If AI can help turn three hours of workshop notes into a structured summary in ten minutes, the risk manager can spend their time asking better questions:
- Does this risk actually belong at enterprise level?
- Is this a control, or just an intention?
- Does the rating make sense given what we know?
- Is this risk outside appetite?
- What decision does the executive team need to make?
That is the work.
AI helps clear the table so the risk manager can get to it.
A practical example
Now let’s come back to my earlier example of facilitating an annual risk workshop. In the table below I highlight the key steps in the process and how AI was used to save everybody time while producing a great outcome:
| Activity | Use of AI |
|---|---|
| Preparation for the workshop | - I compared the existing risk framework to ISO31000 to identify gaps and areas for improvement - I analysed their prior Board papers looking for trends and changes in reporting - I researched their environmental factors to understand the impacts on the risk profile |
| I started prior the to workshop by holding 1-on-1 meetings with half a dozen representatives from the business from Directors and Managers. | - I prepared a standard agenda for each interview - I recorded transcripts of each interview - I created a summary of key observations from the meetings based on the interview transcripts |
| Preparation of Pre-reading materials and workshop slides | - I consolidated research notes and interview observations into some pre-reading materials - I drafted workshop slides and speaking notes - I asked for best practice examples to ensure my approach remained contemporary |
| Facilitation of the workshop | - I took transcripts and images from the workshop and produced draft outputs during a lunch break that we then workshopped after the lunch break |
| Preparation of deliverables | - I was able to draft the change to the risk framework (risk category definitions, risk appetite statements, consequence criteria changes) as well as document identified strategic risks for review on the same day as the workshop |
What AI changed
The biggest benefits from the use of AI were:
- It saved time on research.
- It helped summarise interviews.
- It helped draft pre-reading material, slides, speaking notes and workshop outputs.
- It helped turn messy notes into something structured.
- It helped me get from raw input to useful draft much faster than I could have manually.
But that was not the main benefit. The main benefit was that it changed the timing of the conversation.
In the past, I would run the workshop, capture the outputs, go away and draft the changes. Then the material would come back weeks or months later. By then, the energy of the conversation had moved on along with peoples focus. So people were reviewing words on a page, not continuing the discussion they had just been part of.
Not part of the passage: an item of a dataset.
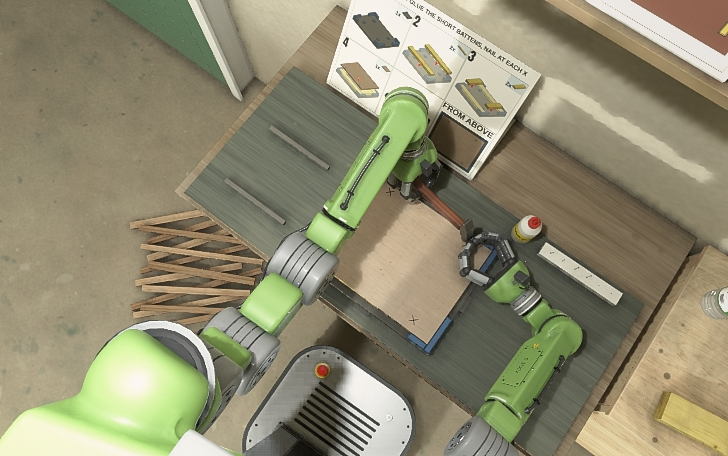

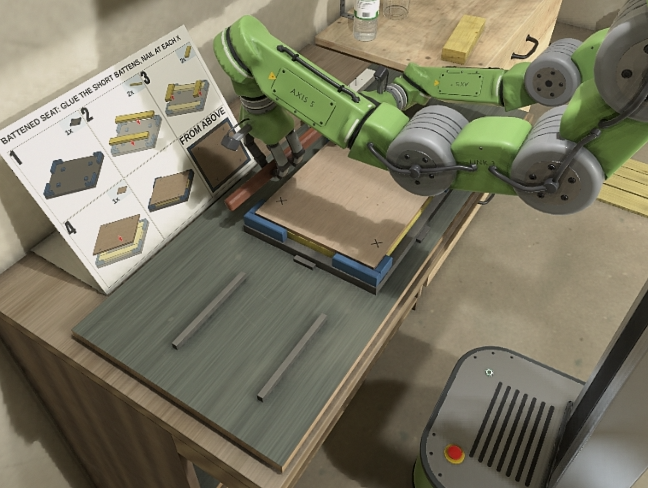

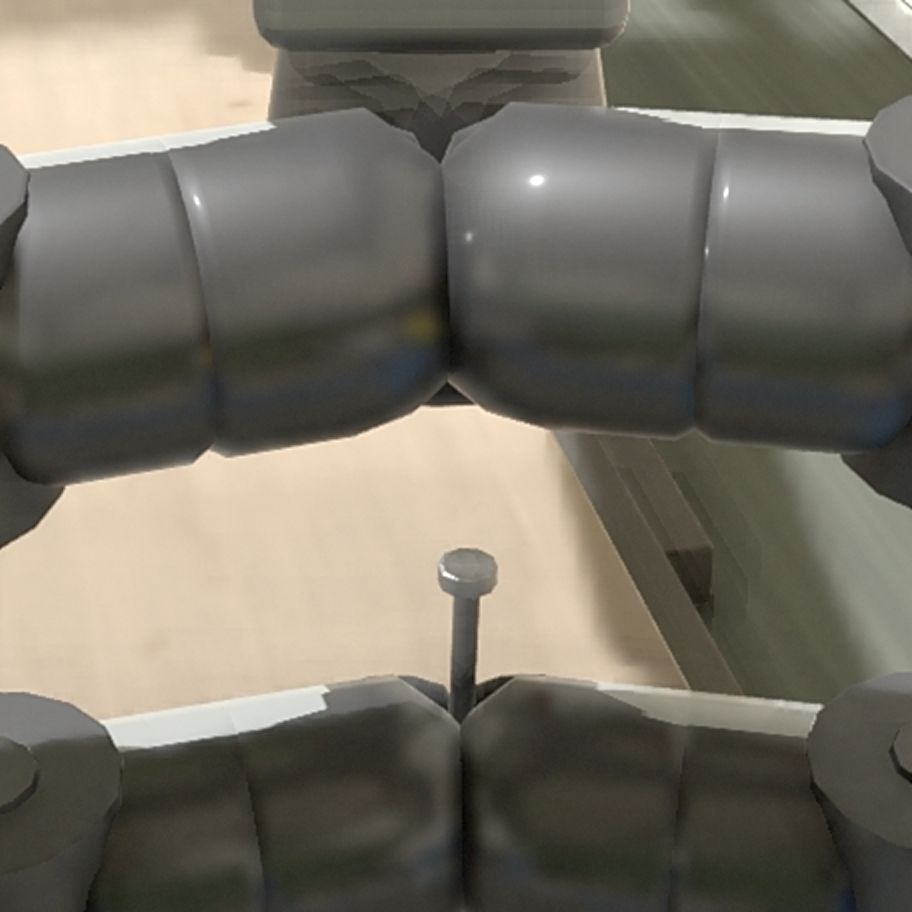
This time, we were able to test draft outputs while people were still in the room and still focussed on risk management.
Directors and executives could immediately say:
- “No, that is not quite what we meant.”
- “That wording is too broad.”
- “That would not work in practice.”
- “That threshold feels too low.”
- “That is the conversation we need to have at Board level.”
That is very different from sending a paper to a committee meeting three months later and hoping people still remember the context. It made the workshop more useful.
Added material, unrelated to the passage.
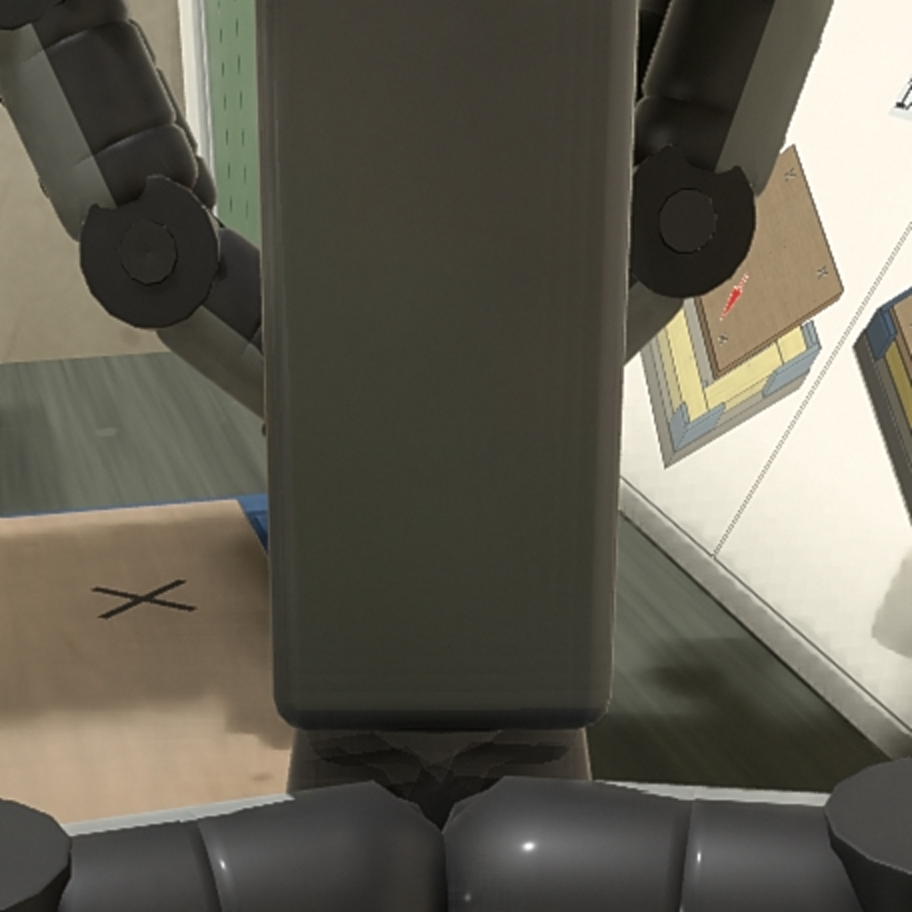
The Directors were not just giving input. They were shaping the output. The executives were not just being consulted. They were testing whether the framework would actually work for the organisation.
That reduces re-work later. It also improves ownership. Because when people help shape the language, they are much more likely to use it.
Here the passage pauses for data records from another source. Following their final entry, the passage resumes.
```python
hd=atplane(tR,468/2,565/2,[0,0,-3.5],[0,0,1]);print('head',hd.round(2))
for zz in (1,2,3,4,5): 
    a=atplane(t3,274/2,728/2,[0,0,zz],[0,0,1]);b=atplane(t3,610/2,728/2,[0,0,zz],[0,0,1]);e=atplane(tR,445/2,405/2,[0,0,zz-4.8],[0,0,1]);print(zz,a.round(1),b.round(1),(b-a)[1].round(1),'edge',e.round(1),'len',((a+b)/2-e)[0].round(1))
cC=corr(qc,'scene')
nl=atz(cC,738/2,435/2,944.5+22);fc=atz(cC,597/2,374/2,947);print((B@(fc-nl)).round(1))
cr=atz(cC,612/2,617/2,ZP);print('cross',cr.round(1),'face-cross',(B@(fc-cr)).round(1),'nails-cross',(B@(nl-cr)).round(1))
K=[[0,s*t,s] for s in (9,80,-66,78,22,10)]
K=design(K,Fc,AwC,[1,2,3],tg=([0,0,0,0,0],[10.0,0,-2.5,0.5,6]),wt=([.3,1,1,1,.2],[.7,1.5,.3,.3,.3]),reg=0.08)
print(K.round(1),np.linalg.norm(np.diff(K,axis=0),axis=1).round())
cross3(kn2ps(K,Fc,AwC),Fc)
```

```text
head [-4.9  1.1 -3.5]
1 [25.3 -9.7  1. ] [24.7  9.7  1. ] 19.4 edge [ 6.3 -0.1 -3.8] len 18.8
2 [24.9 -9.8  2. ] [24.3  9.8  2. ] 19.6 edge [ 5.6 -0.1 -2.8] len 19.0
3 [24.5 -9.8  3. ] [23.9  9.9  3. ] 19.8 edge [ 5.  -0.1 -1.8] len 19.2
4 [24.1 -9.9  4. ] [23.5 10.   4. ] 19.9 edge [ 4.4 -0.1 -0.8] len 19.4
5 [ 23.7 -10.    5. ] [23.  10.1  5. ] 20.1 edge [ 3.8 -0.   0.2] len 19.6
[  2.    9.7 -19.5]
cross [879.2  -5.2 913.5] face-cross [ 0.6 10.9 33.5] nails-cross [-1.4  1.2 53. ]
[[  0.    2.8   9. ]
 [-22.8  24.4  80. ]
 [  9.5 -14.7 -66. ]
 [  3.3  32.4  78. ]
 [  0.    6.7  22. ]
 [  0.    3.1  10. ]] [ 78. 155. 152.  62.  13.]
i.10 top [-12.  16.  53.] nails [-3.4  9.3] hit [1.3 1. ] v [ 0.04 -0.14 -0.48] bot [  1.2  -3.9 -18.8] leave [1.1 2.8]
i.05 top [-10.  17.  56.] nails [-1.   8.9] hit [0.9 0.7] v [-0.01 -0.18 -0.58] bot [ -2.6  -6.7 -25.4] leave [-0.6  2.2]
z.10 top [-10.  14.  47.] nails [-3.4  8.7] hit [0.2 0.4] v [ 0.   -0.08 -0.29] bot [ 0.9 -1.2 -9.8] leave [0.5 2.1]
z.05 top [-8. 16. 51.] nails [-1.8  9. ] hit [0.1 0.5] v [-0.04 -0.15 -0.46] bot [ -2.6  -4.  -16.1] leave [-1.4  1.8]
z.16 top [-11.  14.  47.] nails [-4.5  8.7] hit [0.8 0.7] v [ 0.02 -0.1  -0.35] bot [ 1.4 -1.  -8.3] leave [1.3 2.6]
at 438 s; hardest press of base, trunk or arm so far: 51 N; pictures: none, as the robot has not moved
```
There were other benefits too.
AI helped connect the dots between the interviews, the workshop discussion, the existing framework and the final deliverables. It helped identify repeated themes. It helped separate risks from issues, controls and general concerns. It helped create a clearer record of why certain changes were proposed.
But the most important thing was this:
It gave me more time to do the work I was actually there to do.
Not typing up notes. Not wrestling with formatting. Not trying to remember what someone said on butcher’s paper two weeks earlier.
The real work was listening carefully, challenging assumptions, testing the language, helping the group make trade-offs and getting the risk framework closer to how the organisation actually makes decisions.
That is where the risk manager adds value. AI did not replace that judgement. It created more room for it.
A prompt you can try
If you’re consider using AI as a Risk Manager, here is a practical prompt you could adapt to start with.
Role: You are acting as an experienced enterprise risk manager. Your role is to help analyse source material and prepare draft risk management outputs for human review. You do not make final risk decisions.
Task: Analyse the source material below and identify risk-related themes, possible changes to the current risk register, emerging risks, control gaps, and matters that require further human judgement.
Source material:
- Meeting notes: [insert meeting notes]
- Workshop transcript: [insert workshop transcript]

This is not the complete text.